Pour tenter d'expliquer
les réactions de type vicéral qu'entraine l'espéranto
chez beaucoup de personnes, au demeurant fort honnêtes, il nous
a paru opportun de vous proposer l'exemple que donne Claude Piron dans
son ouvrage "Le défi des langues,
Du gâchis au bon sens" chez l'Harmattan, pour expliquer
ce type de comportement.
Ajoutons que les responsables de ce site Internet ont vérifié
à leurs dépens ce qui va être décrit, et
de nombreuses fois.
Le jour où
le téléphone était tabou
par Claude Piron
...À
vrai dire, il ne va pas être facile d'expliquer ce qu'il en est.
Nous nous attaquons à ce que le jargon psychologique appelle
une névrose. Dans un corps dont tous les organes sont sains,
il peut y avoir une maladie qui frappe au niveau du fonctionnement,
des relations entre les organes. De même, dans une société
comme la nôtre, des millions d'individus peuvent être psychiquement
très sains et vivre dans une société névrosée.
Or, la névrose de Babel réagit
comme toute névrose : elle se défend, elle résiste.
Et son foyer ne se situe pas dans les couches rationnelles du fonctionnement
social, ou de l'ensemble des individus atteints. C'est pourquoi, comme
l'expérience le confirme, l'approche par la seule raison est
improductive. Il faut bien sûr avoir des
raisonnements qui se tiennent, fondés sur des faits incontestables.
Mais cela ne suffit pas pour provoquer une
prise de conscience. Quand le problème a des racines affectives,
l'image donne de bien meilleurs résultats. C'est pourquoi je
tenterai d'aborder le problème de la guérison à
l'aide d'une métaphore.
Imaginez une
conférence de haut niveau réunie pour discuter
de la transmission d'informations de toutes sortes, donc pas spécialement
confidentielles. Les participants parlent du coût des messagers,
de l'intérêt qu'il y a à regrouper les envois, des
avantages et des inconvénients respectifs du train, de la voiture,
du vélo et de l'hélicoptère. Tout
le monde s'exprime avec le plus grand sérieux. Et voilà
que tout à coup quelqu'un demande
la parole et dit : " Mais toutes vos suggestions n'ont pas
beaucoup de sens. Dans tous les cas dont vous parlez, il y a une solution
à la fois simple et agréable : le téléphone,
ainsi que la transmission téléphonique de l'information
écrite : le fax ou télécopieur. " A
ce moment-là, toute l'assemblée éclate de rire.

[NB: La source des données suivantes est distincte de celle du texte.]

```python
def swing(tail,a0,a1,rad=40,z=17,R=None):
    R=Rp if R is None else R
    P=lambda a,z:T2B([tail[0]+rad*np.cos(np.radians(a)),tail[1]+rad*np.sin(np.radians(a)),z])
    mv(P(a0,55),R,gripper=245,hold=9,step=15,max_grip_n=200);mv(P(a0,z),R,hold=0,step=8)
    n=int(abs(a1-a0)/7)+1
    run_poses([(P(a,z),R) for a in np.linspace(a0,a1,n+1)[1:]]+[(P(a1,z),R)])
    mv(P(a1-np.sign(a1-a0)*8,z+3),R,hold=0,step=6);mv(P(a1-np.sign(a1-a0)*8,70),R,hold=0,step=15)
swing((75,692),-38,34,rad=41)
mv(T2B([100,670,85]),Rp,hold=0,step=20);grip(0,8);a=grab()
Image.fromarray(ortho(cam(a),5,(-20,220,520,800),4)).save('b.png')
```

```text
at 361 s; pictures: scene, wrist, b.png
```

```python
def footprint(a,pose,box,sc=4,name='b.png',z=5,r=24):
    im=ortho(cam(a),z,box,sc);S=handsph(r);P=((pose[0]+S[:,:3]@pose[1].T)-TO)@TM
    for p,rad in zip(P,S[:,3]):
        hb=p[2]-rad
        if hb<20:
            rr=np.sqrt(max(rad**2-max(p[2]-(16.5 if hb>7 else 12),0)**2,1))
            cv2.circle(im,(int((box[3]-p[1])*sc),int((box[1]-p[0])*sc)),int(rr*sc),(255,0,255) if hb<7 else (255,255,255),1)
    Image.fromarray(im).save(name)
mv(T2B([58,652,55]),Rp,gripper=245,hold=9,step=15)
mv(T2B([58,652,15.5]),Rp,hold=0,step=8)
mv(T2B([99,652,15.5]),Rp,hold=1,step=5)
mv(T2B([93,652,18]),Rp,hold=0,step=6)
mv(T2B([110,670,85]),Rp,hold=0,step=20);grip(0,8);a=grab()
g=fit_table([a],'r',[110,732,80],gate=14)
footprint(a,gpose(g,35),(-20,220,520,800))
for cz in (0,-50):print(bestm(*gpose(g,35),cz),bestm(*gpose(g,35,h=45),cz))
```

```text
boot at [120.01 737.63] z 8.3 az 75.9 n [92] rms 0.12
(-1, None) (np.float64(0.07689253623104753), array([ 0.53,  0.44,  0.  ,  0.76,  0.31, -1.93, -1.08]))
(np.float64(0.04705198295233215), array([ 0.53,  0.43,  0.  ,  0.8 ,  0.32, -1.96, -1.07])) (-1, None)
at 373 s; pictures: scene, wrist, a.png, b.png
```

La plupart ne comprennent même pas que l'intervenant ait pu parler
sérieusement. Mais dès qu'ils s'en rendent compte, ils
l'assaillent de commentaires prononcés sur le ton que les grandes
personnes adoptent pour s'adresser aux enfants déraisonnables
:
Oui, nous avons
entendu parler de cette invention, mais tout le monde sait que ça
ne marche pas.
Le téléphone,
ce n'est pas humain, ce n'est pas vivant comme un messager, c'est juste
un machin. Comment pourrions-nous appeler à l'aide avec cet appareil,
en cas d'urgence ?
Nous parlons
de vraie communication, de communication humaine. Le téléphone
et le fax ne sont pas apparus de façon naturelle. Comment pourraient-ils
servir à l'expression des sentiments ? Ou pour discuter de notions
techniques ?
Et surtout d'un
niveau d'abstraction élevé. Le téléphone
ou le télécopieur, c'est terre-à-terre, cela pourrait
à la rigueur rendre quelques services pour les petits détails
de la vie quotidienne. Mais à partir d'un certain niveau d'abstraction,
le message ne passerait tout simplement pas.
Quand la personne qui a proposé le téléphone insiste
:
Mais je vous
jure, cela marche très bien, même pour tout cela. Je peux
vous le garantir, je l'ai utilisé moi-même
,
toute l'assemblée la fait taire et le
président se fait applaudir quand, donnant un grand coup
de son marteau de bois, il s'écrie
:
Cette réunion
a été convoquée pour débattre avec sérieux
d'un problème sérieux. Nous n'avons pas de temps à
consacrer à des enfantillages. Cela suffit. Des propositions
relatives à une chose aussi folklorique, aussi absurde, aussi
utopique que ces prétendues liaisons téléphoniques
ne sont pas à leur place ici.
Ce passage est extrait de l'ouvrage de Claude
Piron, "Le défi des langues, Du gâchis au bon sens" chez l'Harmattan.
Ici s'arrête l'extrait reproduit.